Abstract :
Radio frequency identification (RFID) technologies are making their way into retail products, library books, debit cards, passports, driver licenses, car plates, medical devices, etc. The widespread use of tags in traditional ways of deployment raises a privacy concern: They make their carriers trackable. To protect the privacy of the tag carriers, we need to invent new mechanisms that keep the usefulness of tags while doing so anonymously.

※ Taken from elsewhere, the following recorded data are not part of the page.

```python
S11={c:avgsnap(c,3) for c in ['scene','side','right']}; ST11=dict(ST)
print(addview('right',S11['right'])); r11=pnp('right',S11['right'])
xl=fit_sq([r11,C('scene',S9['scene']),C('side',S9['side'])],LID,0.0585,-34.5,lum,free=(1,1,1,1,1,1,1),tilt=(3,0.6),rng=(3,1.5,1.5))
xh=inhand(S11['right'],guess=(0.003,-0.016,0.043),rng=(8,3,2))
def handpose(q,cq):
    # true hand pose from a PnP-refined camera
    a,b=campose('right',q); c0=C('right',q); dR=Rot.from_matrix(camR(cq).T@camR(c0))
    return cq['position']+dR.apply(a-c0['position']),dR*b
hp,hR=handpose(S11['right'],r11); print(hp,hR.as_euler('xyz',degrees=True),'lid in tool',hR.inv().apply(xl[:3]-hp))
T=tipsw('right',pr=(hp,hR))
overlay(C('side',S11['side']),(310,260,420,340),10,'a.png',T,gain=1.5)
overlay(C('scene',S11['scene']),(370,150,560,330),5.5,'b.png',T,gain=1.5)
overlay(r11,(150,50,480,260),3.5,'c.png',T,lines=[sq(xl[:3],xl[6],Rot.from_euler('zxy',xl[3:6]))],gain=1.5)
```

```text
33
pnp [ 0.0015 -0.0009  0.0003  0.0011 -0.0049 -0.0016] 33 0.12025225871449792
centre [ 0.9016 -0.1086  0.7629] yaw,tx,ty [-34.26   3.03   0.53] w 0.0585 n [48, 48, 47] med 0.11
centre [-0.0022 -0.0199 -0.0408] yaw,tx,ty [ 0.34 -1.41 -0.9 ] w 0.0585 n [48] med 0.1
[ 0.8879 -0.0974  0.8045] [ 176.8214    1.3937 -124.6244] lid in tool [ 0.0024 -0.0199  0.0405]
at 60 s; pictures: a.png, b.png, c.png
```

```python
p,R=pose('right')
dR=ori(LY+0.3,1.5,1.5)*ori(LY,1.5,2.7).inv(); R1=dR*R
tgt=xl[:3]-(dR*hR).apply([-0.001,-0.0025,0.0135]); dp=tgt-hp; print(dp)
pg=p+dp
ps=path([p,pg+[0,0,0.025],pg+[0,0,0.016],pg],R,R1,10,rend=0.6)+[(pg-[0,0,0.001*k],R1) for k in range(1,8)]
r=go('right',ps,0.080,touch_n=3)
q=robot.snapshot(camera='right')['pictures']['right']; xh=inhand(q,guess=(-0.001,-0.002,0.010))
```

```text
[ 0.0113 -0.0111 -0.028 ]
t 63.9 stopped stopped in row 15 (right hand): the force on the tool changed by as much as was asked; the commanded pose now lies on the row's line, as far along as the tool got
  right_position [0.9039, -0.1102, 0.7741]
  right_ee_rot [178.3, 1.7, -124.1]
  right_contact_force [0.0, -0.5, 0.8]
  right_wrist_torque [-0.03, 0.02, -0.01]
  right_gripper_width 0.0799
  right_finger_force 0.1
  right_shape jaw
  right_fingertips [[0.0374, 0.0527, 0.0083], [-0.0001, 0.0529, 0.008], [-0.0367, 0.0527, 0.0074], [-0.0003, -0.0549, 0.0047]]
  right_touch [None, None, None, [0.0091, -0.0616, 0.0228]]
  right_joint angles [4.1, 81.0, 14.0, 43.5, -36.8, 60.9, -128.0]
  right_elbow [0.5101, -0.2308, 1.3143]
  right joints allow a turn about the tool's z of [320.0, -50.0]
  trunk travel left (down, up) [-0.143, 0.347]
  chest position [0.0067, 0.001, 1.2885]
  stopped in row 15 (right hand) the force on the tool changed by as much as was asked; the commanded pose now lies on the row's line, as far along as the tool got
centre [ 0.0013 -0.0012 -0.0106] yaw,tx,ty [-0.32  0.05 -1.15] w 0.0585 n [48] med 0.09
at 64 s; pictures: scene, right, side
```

Many tag applications such as toll payment require authentication. This paper studies the problem of anonymous authentication. Since low-cost tags have extremely limited hardware resource, we propose an asymmetric design principle that pushes most complexity to more powerful RFID readers. Thus, we develop a lightweight technique that generates dynamic tokens for anonymous authentication. Instead of implementing complicated and hardware-intensive cryptographic hash functions, our authentication protocol only requires tags to perform several simple and hardware-efficient operations such as bitwise XOR, one-bit left circular shift, and bit flip. The theoretic analysis and randomness tests demonstrate that our protocol can ensure the privacy of the tags. Moreover, our protocol reduces the communication overhead and online computation overhead to O(1) per authentication for both tags and readers, which compares favorably with the prior art.
Keywords :
"Authentication","Protocols","Servers","Radiofrequency identification","Privacy","Hardware","Cryptography"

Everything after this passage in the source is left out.